The following simple examples are illustrative of the shortcomings associated with FFIEC edit checks:

Example 1.  Respondents are required to provide at least one, but not more than five, Applicant Race indicator(s) for each application.  Allowable indicators consist of 1 (American Indian or Alaska Native), 2 (Asian), 3 (Black or African American), 4 (Native Hawaiian or Other Pacific Islander), 5 (White), 6 (Information not provided by applicant in mail, Internet, or telephone application), or 7 (Not Applicable).

FFIEC HMDA Validity Error Check V310 tests to ensure that the Applicant Race field includes at least one defined value and Validity Error Check V480 tests to ensure that if two or more Applicant Race values are included, the same value is not reported more than once (for example, 1,1, 2,2, etc.).  Chart 1 shows, however, that there is not an FFIEC HMDA edit check to ensure that the Applicant Race fields are not populated with all available race values (i.e. 1,2,3,4,5).

         Chart 1 | Applications with Applicant Race Fields Reporting 1, 2, 3, 4, and 5 by Action Taken Category

6.Chart1

While reporting 1,2,3,4,5 might be a valid racial profile, further analysis of the this reporting pattern suggests that such instances may not always be indicative of a multi-racial applicant.
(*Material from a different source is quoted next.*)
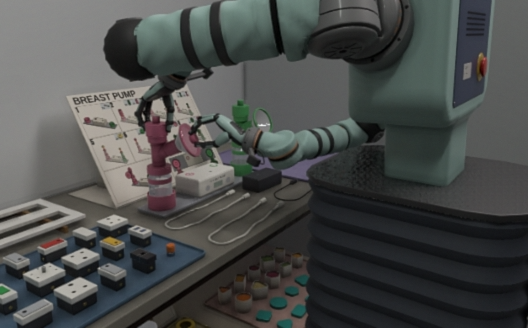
For example, analysis of the 2014 results indicate:

  • 43.51% of the reported instances are associated with denied applications. This indicates that the coding may be attributable to the disposition of the application within regulatory timelines.
  • One Respondent accounts for 228 (approximately 50%) of the comprehensive racial instances with 112 of the 228 (approximately 50%) of those instances associated with denied loans.

Example 2. Respondents are required to provide at least one Applicant Gender indicator, one Applicant Race indicator, and one Applicant Ethnicity Indicator.  Such indicators may report that the field is “Not Applicable” (Gender code 4, Race code 7, and Ethnicity code 4).  The HMDA reporting instructions indicate that “Code 4 for Ethnicity and Code 7 for Race…can only be used when the Applicant…is not a natural person or when applicant information is unavailable because …the loan has been purchased…”.

Chart 2 indicates those instances where the Applicant Gender code is reported as either Male or Female but the related Race and Ethnicity codes are reported as Not Applicable. This suggests that either the reported Gender code is incorrect or the reported Race and Ethnicity codes are incorrect.

 Chart 2 | Applications with Gender = Male or Female with Race and Ethnicity = NA

6.Chart2

With regards to 2014, approximately 72% of the non-compliant usage is associated with Loans Purchased (and approximately 50% of the non-compliant usage is reported by one Respondent) suggesting that the reported Gender code should be “Not Applicable” or that the Ethnicity and Race codes should be reported as other than “Not Applicable”.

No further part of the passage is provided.